Kur’an, kendi ana misyonunu hayatın her alanında insanlara” hidayet/ yol gösterme/ kılavuzluk etme” olarak açıklar. Bu nedenle onun “hidayet” inin, sadece iman, ibadet, ahlak ve hukuk konularıyla sınırlı olmadığı, bilakis tarihî, siyasî, iktisadî, ilmî, kültürel vs. gibi alanları da kapsadığı görülür. Ne var ki onun bu yol göstericiliğinde insan aktif olduğu için, verilen bilgilerin onun tarafından hayata yansıtılmasında önemli ölçüde ihtiyaçlara ve sorunlara bağlı kalındığı, bu nedenle de bilgi bütünlüğünün korunamadığı, dolayısıyla hayatın geneline yönelik verilen bilgilerden yeterince istifade edilemediği anlaşılmaktadır. Bunun en canlı örneğini 6 Şubat depremi göstermiştir. Zira düz ovalardaki tarım arazilerine yapılan binalardan çoğunun, dağ yamaçlarına yapılan binalardan ise çok azının yıkıldığı görülmüştür. Yıkılmanın ana sebebi olarak da binaların sağlam zeminlere ve deprem şartlarına uygun yapılmamış olması gösterilmiştir. Bu yıkım, dağ yamaçlarındaki zeminlerin ovalardaki zeminlere göre daha sağlam olduğunu, dolayısıyla buralarda deprem şartlarına uygun olarak yapılan binaların yıkılmadığını gözler önüne sermiştir
Dağlar ile ilgi bu bilimsel verilerin yanında Kur’an’da da dağlarla ilgili dikkat çekici bazı bilgilerin de yer aldığı ve bu bilgilerin bilimsel bilgilerle bir uyum içinde olduğu görülmektedir. Bunlardan en dikkat çekeni “(Allah) Yeryüzünde, sizi sarsmasın diye sâbit dağlar yerleştirdi”[1] ayetidir. Bu ayetteki bilgiyi destekleyen diğer ayetler de şunlaradır
Yeryüzünü bir yatak (gibi) yapmadık mı? Dağları da kazıklar (gibi çakılı) yapmadık mı?”[2]
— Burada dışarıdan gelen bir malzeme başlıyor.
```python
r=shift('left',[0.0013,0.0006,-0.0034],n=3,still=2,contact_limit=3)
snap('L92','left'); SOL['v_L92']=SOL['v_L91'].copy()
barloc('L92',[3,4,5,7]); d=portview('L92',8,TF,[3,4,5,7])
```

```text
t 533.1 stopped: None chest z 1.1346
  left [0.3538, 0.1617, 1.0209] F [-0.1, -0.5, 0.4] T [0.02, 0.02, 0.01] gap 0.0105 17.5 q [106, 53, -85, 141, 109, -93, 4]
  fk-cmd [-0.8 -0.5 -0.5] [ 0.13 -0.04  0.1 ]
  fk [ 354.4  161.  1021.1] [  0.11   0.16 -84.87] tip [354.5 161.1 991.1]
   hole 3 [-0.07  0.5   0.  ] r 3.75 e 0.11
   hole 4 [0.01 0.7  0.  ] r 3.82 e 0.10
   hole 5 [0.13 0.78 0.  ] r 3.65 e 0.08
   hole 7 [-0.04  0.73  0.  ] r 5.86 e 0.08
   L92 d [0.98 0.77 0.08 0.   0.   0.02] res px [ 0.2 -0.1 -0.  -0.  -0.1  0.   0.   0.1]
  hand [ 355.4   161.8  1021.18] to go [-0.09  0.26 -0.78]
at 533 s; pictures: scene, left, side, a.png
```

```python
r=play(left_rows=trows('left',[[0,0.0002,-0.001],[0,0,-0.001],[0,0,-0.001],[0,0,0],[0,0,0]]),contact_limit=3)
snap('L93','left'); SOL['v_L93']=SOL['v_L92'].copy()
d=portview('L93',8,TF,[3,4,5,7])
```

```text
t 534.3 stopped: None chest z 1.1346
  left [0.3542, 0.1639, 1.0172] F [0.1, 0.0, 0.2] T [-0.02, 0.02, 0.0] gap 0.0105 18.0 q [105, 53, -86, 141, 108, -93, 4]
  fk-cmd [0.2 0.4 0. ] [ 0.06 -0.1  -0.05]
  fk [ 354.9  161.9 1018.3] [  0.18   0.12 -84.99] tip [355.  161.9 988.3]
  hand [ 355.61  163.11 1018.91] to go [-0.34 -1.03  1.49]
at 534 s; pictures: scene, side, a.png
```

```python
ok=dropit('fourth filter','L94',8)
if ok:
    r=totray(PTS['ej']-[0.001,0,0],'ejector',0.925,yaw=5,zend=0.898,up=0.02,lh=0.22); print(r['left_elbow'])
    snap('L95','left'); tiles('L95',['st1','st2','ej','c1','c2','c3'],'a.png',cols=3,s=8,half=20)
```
“ ( Allah), yeryüzünü döşeyip yaşamaya elverişli hale getirdi. Oradan suları çıkartıp otlakları meydana getirdi. Oraya sağlam durması için dağlar yerleştirdi.”[3]
Bu ayetlerde yer alan bilgilerdeki asıl amaç, Allah Teâlâ’nın varlığını, iradesini ve kudretini göstermek; diğer bir amaç da dağların yeryüzünde kazıklar gibi görev yaptığı ve üzerinde bulunanları sarsmadığı bilgisini vermektir. Daha açık bir ifade ile bu ayetler bize yeryüzünün sarsıcı bir yapıda olduğunu, ama dağlarla bunun dengelendiği mesajını vermektedir.
Bilimsel gelişmelerin, Kur’an’da yer alan bazı ayetlerin daha iyi anlaşılmasına katkı yaptığı bilinen bir gerçekliktir. Bu katkı sadece astronomi ve tıpta değil, jeolojide de söz konusudur. Nitekim “Yeryüzünde, sizi sarsmasın diye sâbit dağlar yerleştirdi” ayetini, çağımızdaki müfessirlerin, geçmiş çağlardaki müfessirlerden farklı olarak anlamaları ve yorumlamaları da bunu göstermektedir. Nitekim bilimlerin geçmişteki birikimleriyle çağımızdaki birikimlerinin bir olmadığı dikkate alındığında bu farkı, rahatlıkla anlayabilmekteyiz. Bu nedenledir ki Vahidüddin Hân, «Modern ilim, on üç asır bu realiteden uzak ve habersiz yaşadı. Fakat coğrafya sahasında yapılan yeni araştırmalar neticesinde bugün bu hakikat, denge kanunu (Isostasy) adı altında tespit edilmiş bulunmaktadır. Ve hâlâ modern ilim, bu kanunun esrarına nispetle çok gerilerde bulunmaktadır” [4] görüşünü ileri sürmüştür. Merhum Elmalılı Hamdi Yazır da yeryüzündeki dağların kazıklar olarak vasıflandırılışını, jeoloji ve coğrafya ilmine ait gerçeklerden birisi olarak görür ve bu nedenle de dağların, yeryüzünün dengesi sağlayan titreme ve sallantıları önleyen bir unsur olduğunu söyler. [5] Ayrıca benzer görüşlere bazı bilim adalarının da sahip olduğu bilinmektedir.[6] Bu bilgileri, biliyor muyuz, biliyorsak ne kadarını biliyoruz ve hayatımıza ne ölçüde yansıtıyoruz, ya da yansıtmıyoruz?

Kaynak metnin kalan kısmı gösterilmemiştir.